Boni mengaku tidak habis pikir yang dilontarkan Neno dalam acara tersebut. Menurutnya, dengan puisi tersebut, Wakil Ketua Badan Pemenangan Nasional (BPN) Prabowo Subianto-Sandiaga Uno itu sama saja mengecilkan kekuasaan Tuhan yang maha kuasa.

"Jadi, kalau capresnya kalah. Lalu tidak ada yang menyembah Tuhan. Lho, ini menurut kami radikaliasi berpikir yang sangat bahaya bagi keamanan masyarakat," katanya.

Seharusnya, Neno dapat menempatkan esensi agama, sehingga tidak menyesatkan umat dengan cara pernyataan dalam bait puisi tersebut.

‎"Harusnya kan mereka kalau mau memakai simbol agama, bawalah agama pada konteks dan sesuai dengan nilai yang benar. Agama ini kan benar, kenapa dirusak oleh satu dua orang untuk kepentingan polituk. Jadi, ‎jangan kita melawan dan Tuhan tida ada urusan juga untuk disalahkan," katanya.

(Baca Juga: Neno Warisman Bakal Bacakan Puisi di Acara Munajat 212)

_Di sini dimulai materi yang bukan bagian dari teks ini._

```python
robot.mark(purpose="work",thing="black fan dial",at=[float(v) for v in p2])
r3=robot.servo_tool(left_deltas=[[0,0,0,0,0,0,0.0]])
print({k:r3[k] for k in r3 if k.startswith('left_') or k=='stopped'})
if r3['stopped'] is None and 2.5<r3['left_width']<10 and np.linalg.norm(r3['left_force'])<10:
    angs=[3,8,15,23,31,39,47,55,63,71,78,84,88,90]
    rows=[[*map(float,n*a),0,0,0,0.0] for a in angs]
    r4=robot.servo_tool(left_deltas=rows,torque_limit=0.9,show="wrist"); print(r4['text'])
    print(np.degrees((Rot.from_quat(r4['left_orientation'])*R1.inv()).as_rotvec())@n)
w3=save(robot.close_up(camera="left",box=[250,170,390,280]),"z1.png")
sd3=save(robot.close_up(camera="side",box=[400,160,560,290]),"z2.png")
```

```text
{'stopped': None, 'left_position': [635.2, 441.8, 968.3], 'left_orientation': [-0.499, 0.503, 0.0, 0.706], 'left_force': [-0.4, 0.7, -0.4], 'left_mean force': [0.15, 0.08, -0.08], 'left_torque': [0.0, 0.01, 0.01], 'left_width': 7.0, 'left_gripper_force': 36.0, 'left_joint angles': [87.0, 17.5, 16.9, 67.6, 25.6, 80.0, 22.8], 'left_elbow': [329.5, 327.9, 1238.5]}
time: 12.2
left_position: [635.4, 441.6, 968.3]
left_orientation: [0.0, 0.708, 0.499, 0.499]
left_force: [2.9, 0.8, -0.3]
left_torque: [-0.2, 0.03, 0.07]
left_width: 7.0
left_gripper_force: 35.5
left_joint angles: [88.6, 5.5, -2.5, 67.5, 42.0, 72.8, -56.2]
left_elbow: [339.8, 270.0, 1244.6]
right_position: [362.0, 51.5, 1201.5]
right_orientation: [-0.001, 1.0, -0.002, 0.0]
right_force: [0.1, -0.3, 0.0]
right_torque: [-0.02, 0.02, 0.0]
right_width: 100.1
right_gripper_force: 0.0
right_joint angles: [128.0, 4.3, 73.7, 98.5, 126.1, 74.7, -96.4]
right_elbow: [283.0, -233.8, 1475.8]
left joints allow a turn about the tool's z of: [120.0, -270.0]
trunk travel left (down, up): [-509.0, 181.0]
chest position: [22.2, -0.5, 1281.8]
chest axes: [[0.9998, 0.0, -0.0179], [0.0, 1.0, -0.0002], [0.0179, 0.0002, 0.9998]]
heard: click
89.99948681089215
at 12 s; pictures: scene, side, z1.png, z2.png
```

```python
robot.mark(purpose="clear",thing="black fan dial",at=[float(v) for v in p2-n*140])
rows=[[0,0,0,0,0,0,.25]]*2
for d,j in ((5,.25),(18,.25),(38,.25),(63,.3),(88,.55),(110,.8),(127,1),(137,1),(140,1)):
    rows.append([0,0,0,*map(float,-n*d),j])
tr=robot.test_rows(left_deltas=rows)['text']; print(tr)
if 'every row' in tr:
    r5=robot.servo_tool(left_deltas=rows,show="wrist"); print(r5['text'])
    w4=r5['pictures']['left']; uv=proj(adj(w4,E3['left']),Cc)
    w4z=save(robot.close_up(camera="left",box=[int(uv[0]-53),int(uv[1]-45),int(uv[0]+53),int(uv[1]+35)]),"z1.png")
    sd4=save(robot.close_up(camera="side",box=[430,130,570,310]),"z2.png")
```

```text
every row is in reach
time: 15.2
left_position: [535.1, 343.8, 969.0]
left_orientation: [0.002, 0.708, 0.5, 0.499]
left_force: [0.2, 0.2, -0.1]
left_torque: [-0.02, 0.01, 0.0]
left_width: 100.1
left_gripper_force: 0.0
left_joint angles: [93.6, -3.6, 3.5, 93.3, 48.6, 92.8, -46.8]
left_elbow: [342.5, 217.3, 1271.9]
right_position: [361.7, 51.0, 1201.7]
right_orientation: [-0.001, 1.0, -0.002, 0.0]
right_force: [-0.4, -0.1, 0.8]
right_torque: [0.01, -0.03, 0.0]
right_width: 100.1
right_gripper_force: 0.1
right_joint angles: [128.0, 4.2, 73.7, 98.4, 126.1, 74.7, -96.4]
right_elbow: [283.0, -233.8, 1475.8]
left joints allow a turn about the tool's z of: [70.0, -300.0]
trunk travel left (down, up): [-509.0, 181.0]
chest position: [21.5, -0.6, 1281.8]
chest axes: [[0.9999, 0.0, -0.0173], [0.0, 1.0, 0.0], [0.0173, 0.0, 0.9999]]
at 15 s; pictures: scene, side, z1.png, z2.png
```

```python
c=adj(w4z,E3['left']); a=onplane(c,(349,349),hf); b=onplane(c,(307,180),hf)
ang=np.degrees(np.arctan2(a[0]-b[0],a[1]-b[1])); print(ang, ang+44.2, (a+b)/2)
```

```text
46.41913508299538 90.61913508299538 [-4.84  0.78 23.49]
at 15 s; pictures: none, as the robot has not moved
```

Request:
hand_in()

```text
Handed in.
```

Untuk diketahui, Neno membacakan puisi dengan lantang yang bernada ajakan untuk memilih salah satu pasangan calon presiden dan wakil presiden. Padahal, dalam acara tersebut seharusnya bersih dengan berbau kampanye.

Berikut bunyi puisi berjudul 'Munajat 212' yang dibacakan Neno Warisman adalah.

‎"Jangan serahkan kami kepada mereka yang tak memiliki kasih sayang kepada kami dan anak cucu kami.‎ Jangan tinggalkan kami dan menangkan kami. Jika engkau tidak menangkan, kami khawatir Ya Allah, kami khawatir tak ada lagi yang menyembahmu," ucap Neno di hadapan massa Munajat 212 di Monas, Jakarta.